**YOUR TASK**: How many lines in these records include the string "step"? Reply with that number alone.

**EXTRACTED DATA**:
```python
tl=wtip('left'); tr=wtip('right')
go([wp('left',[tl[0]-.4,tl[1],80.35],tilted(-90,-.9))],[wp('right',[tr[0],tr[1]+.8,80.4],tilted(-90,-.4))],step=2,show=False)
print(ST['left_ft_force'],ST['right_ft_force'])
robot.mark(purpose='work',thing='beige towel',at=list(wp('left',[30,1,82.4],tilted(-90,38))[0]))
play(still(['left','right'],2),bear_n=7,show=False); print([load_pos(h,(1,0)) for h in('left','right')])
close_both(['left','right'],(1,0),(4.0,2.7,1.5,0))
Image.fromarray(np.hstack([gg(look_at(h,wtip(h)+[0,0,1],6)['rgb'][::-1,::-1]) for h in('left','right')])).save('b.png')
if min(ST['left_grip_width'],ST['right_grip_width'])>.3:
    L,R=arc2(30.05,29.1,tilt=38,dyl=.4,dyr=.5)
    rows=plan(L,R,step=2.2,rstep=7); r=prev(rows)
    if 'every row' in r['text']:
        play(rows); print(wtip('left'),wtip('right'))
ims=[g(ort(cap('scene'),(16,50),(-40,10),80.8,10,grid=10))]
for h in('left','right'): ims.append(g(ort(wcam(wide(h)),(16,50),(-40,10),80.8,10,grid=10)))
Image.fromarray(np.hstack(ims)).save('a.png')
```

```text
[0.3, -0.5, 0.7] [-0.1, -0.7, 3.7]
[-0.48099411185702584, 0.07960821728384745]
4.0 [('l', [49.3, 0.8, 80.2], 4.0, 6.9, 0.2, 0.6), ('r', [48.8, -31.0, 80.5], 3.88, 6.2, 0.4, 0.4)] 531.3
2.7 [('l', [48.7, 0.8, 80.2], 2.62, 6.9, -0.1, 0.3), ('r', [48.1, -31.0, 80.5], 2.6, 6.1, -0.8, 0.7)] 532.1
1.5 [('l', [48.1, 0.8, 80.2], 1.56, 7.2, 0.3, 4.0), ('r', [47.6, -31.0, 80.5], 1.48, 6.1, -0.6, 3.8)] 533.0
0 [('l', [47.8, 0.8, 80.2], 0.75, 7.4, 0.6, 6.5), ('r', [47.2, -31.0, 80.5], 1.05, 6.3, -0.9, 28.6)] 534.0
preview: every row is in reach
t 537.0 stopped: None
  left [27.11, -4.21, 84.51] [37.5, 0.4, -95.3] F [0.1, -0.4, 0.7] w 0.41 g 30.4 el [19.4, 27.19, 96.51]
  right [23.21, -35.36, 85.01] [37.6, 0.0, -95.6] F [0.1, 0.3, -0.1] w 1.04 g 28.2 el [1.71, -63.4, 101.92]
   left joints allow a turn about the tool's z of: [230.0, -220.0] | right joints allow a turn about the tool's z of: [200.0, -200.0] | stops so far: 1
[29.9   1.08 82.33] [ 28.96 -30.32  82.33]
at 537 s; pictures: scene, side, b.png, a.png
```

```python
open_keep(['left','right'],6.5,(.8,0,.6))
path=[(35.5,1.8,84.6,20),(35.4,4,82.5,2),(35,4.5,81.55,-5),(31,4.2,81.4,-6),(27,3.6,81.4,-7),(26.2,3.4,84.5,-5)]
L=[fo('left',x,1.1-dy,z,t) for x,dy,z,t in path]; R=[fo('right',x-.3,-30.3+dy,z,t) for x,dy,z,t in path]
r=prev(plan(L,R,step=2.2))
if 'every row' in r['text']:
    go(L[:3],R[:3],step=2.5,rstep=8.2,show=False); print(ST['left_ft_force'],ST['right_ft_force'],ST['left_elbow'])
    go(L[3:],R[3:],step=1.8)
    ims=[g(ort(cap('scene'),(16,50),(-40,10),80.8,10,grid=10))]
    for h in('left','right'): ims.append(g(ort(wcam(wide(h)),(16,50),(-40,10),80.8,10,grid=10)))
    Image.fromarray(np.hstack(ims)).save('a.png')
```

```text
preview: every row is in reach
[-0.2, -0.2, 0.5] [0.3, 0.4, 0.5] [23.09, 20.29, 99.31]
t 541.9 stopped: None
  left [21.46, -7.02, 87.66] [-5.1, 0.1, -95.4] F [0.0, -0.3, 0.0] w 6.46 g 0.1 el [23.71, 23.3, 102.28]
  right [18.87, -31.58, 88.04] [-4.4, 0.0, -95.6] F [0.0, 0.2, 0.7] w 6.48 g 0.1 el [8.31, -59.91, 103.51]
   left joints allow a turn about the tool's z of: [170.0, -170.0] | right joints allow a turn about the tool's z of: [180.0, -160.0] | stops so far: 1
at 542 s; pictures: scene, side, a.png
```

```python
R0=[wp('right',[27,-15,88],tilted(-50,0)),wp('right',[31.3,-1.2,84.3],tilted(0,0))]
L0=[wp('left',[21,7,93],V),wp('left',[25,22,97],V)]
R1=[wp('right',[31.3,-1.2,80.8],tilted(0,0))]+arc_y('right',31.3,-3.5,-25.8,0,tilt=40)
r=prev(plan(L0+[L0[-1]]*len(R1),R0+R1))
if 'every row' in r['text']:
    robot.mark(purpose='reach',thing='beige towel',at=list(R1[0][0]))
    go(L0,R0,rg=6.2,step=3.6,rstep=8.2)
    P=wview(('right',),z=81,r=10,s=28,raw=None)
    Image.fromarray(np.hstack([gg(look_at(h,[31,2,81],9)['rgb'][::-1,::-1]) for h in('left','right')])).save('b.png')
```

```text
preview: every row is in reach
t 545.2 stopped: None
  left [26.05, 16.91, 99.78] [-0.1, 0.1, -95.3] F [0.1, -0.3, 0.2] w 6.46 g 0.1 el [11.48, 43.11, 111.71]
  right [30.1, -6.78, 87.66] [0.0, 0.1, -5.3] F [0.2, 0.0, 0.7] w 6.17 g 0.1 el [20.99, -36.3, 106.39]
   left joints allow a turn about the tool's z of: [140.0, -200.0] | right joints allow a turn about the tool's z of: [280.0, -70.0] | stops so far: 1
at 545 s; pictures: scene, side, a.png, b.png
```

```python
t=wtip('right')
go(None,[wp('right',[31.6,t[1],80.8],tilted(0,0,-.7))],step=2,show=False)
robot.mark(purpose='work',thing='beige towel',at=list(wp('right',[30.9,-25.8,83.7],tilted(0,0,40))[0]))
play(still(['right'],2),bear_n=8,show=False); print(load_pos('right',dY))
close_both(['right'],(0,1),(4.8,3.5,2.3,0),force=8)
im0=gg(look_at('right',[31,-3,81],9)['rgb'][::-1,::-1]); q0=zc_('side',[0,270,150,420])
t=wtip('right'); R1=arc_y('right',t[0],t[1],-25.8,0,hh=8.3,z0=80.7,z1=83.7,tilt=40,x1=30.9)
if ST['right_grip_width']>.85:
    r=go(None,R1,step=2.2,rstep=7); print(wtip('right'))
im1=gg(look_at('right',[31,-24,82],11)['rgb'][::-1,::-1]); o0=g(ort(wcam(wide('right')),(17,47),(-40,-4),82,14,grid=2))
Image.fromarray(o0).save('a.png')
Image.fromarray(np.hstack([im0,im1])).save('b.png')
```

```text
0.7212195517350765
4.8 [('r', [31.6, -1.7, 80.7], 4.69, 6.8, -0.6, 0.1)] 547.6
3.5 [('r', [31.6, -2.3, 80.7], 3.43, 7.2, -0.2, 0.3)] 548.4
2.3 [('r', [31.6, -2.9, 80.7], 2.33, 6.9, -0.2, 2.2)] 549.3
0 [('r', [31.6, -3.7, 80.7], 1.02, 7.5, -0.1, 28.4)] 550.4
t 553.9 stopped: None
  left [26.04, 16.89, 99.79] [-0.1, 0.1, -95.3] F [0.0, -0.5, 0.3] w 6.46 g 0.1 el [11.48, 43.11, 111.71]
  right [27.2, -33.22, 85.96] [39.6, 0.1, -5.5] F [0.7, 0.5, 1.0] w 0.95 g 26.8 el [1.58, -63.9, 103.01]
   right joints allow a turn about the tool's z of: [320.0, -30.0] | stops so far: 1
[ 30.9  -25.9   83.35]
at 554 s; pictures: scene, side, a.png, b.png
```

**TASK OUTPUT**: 8